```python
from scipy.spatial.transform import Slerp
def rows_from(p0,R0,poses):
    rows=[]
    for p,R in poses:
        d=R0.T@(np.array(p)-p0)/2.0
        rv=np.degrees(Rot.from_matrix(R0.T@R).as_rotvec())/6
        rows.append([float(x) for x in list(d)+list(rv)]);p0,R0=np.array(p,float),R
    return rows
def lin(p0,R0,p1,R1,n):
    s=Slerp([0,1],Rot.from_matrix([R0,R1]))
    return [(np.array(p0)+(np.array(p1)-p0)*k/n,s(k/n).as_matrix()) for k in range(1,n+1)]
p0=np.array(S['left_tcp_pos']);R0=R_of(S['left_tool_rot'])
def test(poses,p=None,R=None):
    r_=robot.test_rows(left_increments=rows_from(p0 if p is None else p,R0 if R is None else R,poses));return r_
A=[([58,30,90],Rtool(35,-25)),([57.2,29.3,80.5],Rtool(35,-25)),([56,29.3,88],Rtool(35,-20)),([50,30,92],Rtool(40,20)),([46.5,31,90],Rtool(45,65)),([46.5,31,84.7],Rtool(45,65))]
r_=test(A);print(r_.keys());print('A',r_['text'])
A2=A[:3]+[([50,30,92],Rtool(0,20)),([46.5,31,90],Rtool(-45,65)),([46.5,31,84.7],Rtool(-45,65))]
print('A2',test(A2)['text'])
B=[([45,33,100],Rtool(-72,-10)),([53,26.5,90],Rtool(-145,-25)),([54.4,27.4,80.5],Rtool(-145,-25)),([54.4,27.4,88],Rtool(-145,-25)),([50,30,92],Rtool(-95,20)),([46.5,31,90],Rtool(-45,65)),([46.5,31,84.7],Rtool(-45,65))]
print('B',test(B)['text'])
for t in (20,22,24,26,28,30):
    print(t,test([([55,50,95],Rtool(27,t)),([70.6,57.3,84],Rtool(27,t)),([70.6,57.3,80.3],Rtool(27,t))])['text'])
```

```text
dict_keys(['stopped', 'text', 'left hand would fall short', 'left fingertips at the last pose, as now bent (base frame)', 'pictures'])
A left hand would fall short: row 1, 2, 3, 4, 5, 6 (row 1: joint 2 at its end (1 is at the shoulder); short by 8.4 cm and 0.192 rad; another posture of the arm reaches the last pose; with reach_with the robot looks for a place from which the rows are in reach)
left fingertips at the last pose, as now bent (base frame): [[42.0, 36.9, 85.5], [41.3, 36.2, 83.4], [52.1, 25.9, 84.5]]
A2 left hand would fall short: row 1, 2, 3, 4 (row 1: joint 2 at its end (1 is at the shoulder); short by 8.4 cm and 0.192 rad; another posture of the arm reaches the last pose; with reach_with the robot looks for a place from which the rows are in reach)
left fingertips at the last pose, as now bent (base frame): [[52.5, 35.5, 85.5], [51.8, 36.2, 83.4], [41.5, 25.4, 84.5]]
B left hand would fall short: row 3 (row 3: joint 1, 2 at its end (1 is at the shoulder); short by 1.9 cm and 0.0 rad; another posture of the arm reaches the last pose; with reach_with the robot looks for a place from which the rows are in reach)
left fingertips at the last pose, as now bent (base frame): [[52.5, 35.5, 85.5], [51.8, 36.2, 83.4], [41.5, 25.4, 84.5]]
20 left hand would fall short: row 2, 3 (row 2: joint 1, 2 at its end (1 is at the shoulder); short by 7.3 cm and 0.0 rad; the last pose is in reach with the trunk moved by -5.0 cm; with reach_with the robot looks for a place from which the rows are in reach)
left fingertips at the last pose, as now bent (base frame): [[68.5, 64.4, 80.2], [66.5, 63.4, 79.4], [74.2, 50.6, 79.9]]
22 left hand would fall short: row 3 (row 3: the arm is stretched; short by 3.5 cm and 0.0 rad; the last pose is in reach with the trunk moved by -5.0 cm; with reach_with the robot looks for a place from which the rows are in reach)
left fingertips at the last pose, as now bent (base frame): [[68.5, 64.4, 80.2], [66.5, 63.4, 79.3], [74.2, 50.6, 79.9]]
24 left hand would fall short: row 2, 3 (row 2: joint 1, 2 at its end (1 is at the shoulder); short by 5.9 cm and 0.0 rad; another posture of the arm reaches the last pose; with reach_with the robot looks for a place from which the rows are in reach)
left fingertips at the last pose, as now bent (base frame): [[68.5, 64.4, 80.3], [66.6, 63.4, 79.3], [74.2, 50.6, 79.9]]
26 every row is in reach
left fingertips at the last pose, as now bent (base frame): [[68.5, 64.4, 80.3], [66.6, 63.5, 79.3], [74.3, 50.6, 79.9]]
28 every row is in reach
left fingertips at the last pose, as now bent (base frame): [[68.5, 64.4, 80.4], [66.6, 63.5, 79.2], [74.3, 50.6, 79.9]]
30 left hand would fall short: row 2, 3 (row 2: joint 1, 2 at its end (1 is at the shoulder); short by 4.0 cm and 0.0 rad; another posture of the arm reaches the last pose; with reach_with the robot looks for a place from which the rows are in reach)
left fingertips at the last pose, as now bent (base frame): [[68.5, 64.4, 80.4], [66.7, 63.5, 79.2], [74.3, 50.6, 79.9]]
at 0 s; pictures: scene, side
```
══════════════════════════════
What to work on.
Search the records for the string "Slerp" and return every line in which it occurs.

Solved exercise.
from scipy.spatial.transform import Slerp
    s=Slerp([0,1],Rot.from_matrix([R0,R1]))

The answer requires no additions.